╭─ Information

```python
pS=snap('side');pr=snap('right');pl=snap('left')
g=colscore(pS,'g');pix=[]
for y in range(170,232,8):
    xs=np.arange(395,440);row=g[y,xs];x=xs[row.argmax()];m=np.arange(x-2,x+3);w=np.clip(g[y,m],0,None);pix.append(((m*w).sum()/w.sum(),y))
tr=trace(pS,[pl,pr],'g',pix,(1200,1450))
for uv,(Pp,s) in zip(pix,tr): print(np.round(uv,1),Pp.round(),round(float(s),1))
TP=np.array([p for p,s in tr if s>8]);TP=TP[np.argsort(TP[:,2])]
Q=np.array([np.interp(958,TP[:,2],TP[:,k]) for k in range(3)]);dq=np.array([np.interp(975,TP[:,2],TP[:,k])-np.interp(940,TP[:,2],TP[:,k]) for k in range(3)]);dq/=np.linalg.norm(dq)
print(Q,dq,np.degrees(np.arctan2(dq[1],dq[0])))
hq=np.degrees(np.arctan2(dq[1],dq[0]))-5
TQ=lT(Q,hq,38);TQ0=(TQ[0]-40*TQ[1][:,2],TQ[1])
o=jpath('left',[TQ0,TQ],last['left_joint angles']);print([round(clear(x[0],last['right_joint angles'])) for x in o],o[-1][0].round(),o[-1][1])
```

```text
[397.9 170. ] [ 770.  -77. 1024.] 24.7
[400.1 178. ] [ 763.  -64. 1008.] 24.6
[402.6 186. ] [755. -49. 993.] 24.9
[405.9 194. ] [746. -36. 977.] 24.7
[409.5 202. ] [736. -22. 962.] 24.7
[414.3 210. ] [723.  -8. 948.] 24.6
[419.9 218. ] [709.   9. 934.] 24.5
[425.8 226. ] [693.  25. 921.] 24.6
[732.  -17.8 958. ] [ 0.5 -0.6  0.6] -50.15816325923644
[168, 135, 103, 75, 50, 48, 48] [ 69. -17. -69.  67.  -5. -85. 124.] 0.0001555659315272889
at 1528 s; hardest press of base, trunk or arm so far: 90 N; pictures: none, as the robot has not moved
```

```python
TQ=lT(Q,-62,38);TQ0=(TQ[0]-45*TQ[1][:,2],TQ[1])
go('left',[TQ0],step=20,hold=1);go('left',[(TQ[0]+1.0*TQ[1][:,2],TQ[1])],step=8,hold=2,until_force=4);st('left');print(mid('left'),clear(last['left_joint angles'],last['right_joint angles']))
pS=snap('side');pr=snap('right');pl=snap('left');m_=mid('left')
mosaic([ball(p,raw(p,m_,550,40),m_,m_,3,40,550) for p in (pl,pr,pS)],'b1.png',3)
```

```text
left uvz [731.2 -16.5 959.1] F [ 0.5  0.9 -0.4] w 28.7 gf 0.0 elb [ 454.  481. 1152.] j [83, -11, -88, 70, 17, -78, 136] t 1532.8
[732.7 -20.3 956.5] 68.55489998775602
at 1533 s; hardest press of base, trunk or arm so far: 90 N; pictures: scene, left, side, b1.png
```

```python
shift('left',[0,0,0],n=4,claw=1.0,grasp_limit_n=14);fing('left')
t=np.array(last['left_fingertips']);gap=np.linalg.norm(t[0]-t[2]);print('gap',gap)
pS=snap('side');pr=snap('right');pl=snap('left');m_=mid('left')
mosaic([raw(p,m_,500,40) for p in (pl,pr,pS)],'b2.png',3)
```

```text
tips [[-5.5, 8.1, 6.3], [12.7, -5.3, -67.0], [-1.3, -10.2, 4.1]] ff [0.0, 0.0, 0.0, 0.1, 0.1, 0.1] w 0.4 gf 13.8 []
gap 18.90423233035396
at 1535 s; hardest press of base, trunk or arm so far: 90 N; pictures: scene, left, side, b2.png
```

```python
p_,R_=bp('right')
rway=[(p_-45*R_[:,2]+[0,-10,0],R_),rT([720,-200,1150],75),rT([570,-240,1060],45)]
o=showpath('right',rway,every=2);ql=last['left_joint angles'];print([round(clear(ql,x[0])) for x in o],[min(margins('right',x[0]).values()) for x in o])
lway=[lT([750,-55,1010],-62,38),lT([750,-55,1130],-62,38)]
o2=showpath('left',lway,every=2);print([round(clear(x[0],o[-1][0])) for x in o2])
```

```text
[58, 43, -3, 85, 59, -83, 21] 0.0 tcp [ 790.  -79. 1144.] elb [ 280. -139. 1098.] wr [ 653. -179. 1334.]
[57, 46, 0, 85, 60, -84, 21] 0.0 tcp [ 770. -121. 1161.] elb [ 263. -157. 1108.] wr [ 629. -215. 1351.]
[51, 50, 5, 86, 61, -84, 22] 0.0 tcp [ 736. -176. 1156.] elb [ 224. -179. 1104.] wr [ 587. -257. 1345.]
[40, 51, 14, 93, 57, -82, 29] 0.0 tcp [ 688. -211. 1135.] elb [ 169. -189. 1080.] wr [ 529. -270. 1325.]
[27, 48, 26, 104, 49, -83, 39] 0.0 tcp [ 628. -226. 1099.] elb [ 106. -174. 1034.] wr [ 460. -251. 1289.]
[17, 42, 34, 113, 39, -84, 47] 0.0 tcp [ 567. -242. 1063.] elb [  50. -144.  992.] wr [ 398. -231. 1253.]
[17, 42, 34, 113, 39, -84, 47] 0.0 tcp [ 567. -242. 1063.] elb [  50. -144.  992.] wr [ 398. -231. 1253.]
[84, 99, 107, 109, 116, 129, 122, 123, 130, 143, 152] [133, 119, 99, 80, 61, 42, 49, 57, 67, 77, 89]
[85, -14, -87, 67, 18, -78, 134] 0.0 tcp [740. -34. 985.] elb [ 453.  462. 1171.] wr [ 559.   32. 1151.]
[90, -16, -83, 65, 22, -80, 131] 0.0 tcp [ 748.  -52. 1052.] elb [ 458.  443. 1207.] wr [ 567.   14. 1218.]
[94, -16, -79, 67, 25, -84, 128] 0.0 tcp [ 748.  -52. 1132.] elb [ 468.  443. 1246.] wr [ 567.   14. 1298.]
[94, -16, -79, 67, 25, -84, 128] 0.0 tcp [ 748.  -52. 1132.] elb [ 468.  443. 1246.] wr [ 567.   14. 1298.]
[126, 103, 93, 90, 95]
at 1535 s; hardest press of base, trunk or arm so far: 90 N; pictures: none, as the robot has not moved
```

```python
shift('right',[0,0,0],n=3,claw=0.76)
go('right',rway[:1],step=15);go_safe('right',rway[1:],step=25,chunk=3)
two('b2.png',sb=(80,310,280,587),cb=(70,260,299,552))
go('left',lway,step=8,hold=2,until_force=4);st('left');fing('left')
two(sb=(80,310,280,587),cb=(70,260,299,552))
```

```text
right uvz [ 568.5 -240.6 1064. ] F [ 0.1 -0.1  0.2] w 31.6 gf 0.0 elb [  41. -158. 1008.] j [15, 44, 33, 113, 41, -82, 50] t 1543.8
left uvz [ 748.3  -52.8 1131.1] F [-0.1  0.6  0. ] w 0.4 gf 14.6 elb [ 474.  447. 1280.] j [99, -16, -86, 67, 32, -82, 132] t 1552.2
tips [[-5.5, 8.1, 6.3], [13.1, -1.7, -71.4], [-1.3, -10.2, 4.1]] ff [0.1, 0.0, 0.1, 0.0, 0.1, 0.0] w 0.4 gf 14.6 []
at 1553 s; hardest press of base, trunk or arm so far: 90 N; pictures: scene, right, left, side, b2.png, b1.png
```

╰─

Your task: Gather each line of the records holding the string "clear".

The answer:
o=jpath('left',[TQ0,TQ],last['left_joint angles']);print([round(clear(x[0],last['right_joint angles'])) for x in o],o[-1][0].round(),o[-1][1])
go('left',[TQ0],step=20,hold=1);go('left',[(TQ[0]+1.0*TQ[1][:,2],TQ[1])],step=8,hold=2,until_force=4);st('left');print(mid('left'),clear(last['left_joint angles'],last['right_joint angles']))
o=showpath('right',rway,every=2);ql=last['left_joint angles'];print([round(clear(ql,x[0])) for x in o],[min(margins('right',x[0]).values()) for x in o])
o2=showpath('left',lway,every=2);print([round(clear(x[0],o[-1][0])) for x in o2])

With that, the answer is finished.